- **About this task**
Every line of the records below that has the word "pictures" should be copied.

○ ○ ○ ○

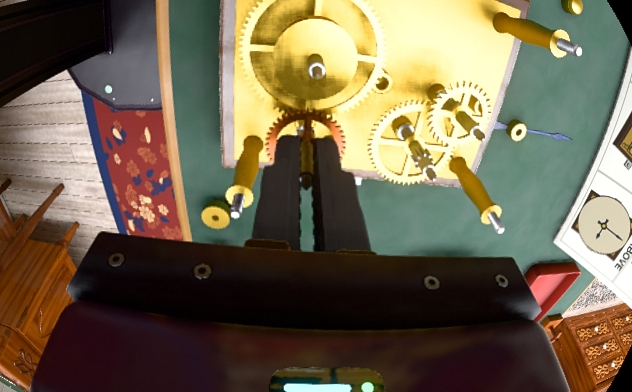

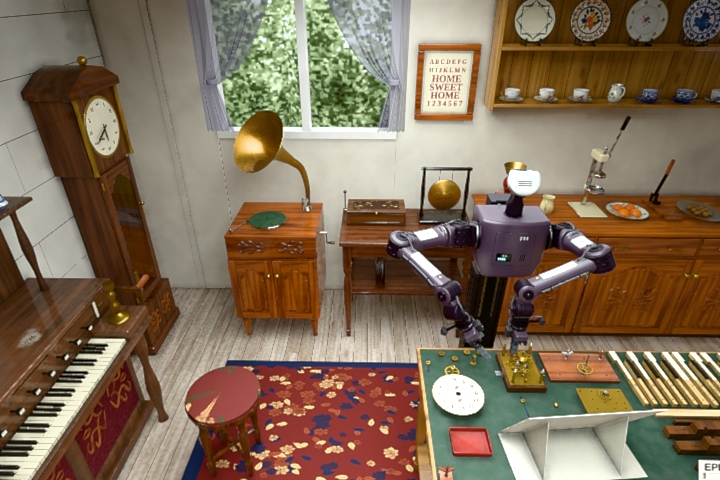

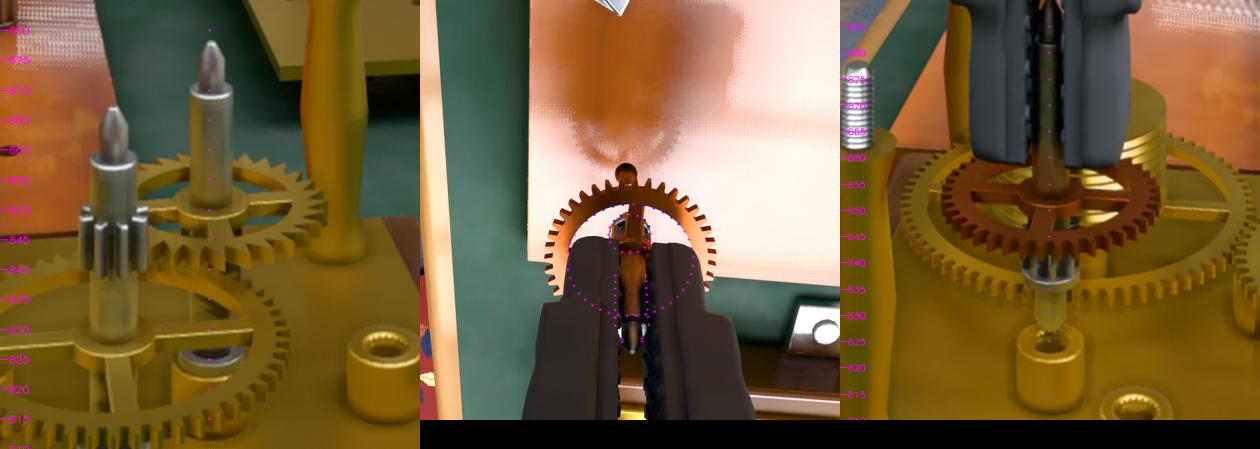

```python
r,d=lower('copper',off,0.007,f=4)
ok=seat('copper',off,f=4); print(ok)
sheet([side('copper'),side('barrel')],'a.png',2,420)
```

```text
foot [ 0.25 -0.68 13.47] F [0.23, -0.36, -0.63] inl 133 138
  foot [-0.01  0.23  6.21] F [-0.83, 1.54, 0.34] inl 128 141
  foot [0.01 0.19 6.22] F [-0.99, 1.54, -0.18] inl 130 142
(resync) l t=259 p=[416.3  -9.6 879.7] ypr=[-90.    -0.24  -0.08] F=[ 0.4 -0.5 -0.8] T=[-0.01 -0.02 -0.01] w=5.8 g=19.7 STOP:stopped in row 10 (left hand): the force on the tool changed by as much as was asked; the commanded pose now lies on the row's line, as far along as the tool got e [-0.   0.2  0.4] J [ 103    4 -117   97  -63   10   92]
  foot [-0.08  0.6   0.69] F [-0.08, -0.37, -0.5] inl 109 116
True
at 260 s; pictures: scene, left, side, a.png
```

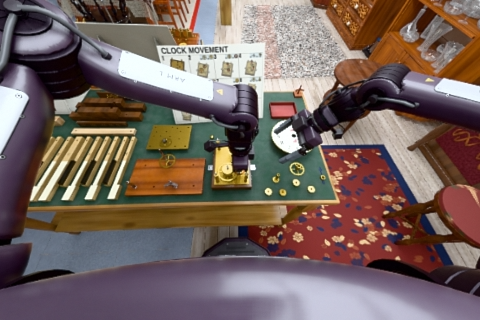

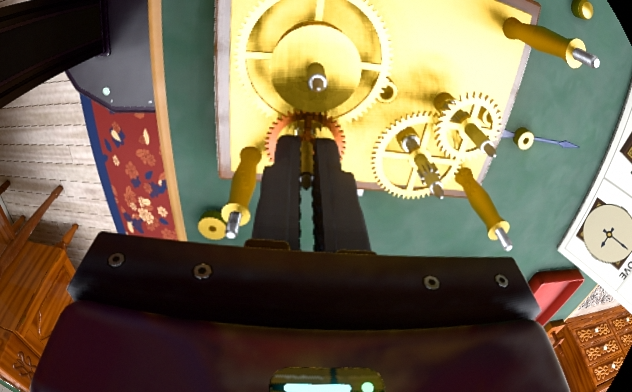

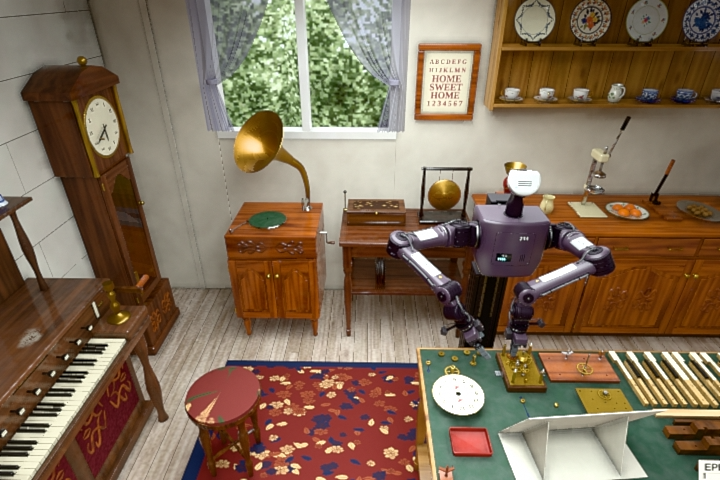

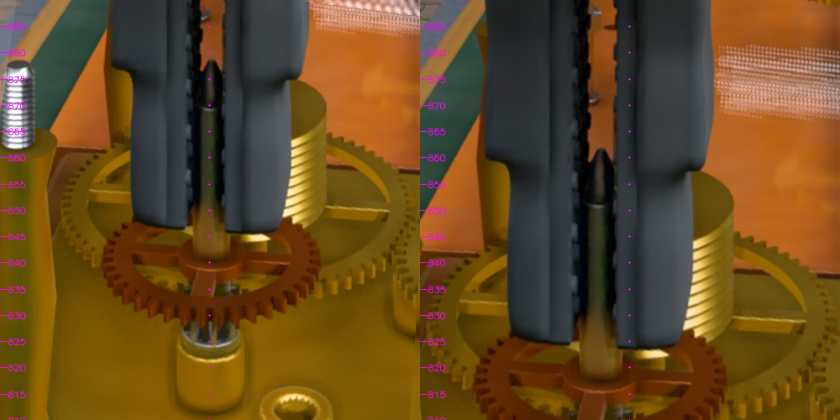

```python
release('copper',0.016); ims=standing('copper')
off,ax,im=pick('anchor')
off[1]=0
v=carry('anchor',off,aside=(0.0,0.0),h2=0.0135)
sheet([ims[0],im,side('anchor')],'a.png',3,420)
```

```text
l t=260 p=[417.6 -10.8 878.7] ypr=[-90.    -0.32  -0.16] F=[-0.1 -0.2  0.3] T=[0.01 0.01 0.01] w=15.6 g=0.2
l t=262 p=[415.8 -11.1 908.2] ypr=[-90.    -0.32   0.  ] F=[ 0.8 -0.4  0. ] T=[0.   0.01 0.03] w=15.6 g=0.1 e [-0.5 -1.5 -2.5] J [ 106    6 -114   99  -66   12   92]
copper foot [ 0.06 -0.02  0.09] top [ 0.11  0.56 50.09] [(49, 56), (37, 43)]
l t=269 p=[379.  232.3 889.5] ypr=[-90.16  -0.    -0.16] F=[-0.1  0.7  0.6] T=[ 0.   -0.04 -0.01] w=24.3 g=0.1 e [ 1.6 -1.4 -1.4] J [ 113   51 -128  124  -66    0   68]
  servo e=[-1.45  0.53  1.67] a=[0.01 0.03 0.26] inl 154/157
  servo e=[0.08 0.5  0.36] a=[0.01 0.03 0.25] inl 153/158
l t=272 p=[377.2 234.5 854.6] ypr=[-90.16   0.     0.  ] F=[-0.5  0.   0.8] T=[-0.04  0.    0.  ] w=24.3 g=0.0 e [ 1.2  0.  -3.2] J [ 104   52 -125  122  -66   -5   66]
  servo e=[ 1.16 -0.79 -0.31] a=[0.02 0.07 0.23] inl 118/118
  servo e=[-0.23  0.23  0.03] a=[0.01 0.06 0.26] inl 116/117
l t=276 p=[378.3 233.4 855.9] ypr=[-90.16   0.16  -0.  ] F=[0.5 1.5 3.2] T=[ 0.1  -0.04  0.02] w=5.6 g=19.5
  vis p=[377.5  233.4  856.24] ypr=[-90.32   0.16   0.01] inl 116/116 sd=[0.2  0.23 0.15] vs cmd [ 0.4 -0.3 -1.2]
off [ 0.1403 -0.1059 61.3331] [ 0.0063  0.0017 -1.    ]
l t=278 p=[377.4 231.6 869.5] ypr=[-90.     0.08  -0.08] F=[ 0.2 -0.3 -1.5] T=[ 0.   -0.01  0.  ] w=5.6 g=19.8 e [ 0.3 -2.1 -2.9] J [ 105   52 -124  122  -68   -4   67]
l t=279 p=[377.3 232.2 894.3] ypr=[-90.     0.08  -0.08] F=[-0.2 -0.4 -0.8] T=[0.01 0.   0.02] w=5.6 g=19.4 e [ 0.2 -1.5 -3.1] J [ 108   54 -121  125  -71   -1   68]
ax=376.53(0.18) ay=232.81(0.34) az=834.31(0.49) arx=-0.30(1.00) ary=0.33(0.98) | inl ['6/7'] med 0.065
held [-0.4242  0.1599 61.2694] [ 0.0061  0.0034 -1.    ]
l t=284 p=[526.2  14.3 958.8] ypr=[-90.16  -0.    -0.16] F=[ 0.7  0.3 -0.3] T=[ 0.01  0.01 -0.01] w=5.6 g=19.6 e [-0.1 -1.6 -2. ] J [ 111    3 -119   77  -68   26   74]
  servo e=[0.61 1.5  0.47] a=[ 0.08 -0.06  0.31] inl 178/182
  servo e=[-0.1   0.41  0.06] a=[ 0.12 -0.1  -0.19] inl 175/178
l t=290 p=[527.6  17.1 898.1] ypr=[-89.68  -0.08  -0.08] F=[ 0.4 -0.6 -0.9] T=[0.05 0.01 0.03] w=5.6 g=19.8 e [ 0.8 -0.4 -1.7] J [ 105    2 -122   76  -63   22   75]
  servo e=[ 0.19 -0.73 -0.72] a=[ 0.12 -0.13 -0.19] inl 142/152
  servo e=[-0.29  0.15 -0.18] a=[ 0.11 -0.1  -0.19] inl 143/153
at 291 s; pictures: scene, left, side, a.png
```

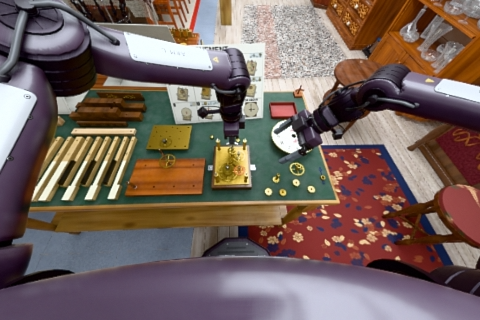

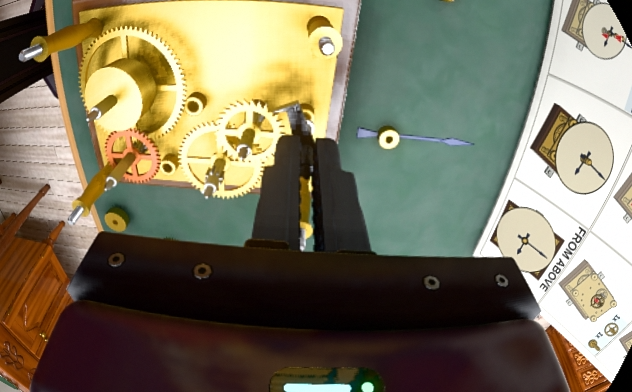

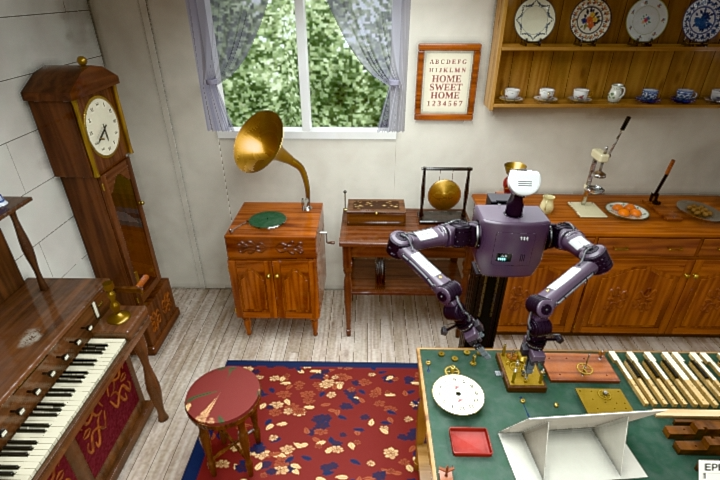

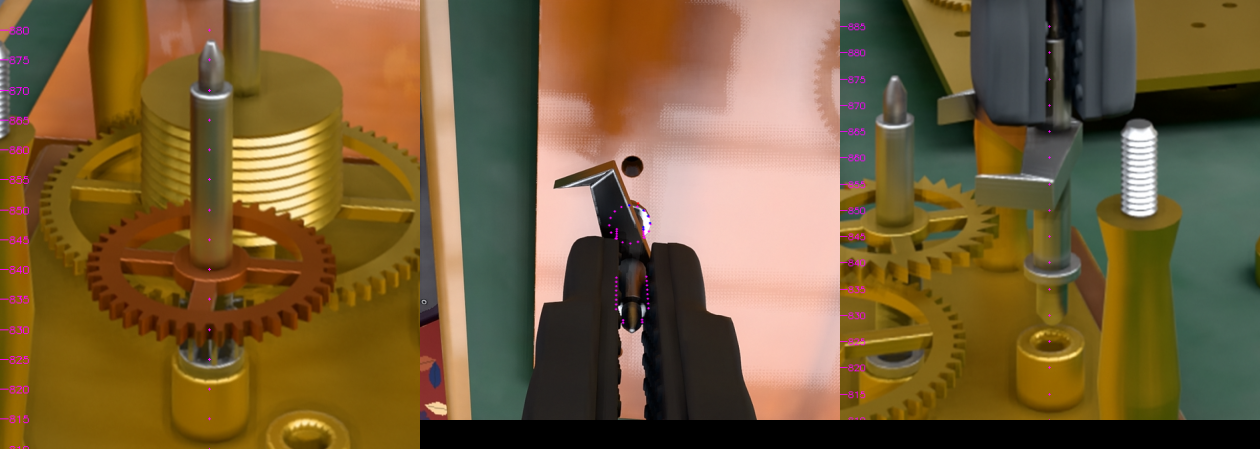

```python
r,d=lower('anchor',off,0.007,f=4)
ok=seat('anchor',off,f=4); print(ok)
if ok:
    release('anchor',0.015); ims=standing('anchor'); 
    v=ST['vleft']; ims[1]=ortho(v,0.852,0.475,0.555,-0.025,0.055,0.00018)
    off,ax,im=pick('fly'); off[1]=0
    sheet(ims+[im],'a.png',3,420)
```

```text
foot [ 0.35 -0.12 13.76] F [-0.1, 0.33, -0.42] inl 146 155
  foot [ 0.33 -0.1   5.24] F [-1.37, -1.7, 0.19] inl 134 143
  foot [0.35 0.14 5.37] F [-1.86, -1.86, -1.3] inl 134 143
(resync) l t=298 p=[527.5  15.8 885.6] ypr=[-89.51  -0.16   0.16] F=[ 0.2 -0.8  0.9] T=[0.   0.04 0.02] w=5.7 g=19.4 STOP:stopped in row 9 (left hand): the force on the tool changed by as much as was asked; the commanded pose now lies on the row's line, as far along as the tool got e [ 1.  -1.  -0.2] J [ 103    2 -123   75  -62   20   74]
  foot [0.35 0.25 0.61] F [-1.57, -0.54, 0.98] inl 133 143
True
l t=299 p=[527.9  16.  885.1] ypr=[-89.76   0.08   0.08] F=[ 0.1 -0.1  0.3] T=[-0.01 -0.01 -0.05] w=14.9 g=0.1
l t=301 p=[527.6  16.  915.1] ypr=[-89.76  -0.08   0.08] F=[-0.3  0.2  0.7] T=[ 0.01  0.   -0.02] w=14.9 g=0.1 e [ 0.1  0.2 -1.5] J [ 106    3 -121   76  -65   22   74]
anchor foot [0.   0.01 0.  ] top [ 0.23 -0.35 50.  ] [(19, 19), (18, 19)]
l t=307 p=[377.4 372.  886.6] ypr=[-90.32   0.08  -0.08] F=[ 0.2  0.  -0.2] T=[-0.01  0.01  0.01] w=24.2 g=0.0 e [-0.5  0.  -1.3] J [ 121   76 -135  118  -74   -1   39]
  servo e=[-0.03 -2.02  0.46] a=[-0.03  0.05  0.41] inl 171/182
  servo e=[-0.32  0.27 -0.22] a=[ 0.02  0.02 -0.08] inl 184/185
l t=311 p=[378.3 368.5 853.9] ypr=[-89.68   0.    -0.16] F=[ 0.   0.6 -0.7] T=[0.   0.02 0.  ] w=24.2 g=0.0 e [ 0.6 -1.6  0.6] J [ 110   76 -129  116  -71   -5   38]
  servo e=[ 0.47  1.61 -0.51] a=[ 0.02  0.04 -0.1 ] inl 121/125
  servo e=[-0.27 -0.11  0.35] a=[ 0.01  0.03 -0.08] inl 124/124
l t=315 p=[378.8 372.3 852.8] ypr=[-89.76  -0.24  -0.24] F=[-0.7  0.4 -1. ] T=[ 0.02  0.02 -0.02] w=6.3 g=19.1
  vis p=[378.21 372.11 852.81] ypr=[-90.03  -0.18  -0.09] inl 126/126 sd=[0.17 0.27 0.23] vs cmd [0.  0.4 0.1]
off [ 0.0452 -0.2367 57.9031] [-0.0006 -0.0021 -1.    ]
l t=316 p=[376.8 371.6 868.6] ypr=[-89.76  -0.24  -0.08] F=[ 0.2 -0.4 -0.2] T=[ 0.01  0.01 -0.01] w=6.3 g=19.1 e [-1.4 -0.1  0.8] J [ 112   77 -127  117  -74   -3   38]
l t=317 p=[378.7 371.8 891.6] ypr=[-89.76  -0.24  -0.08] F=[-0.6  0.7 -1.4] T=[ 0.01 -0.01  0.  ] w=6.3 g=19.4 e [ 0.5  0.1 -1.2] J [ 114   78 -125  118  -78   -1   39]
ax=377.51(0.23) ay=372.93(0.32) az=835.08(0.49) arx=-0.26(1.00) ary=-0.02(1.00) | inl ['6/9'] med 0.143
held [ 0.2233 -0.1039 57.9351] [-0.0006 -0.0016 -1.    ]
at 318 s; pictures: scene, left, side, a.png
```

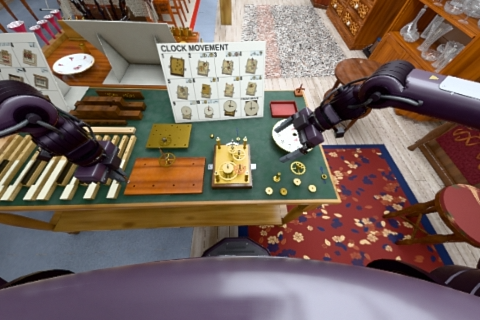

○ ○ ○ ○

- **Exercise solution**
at 260 s; pictures: scene, left, side, a.png
at 291 s; pictures: scene, left, side, a.png
at 318 s; pictures: scene, left, side, a.png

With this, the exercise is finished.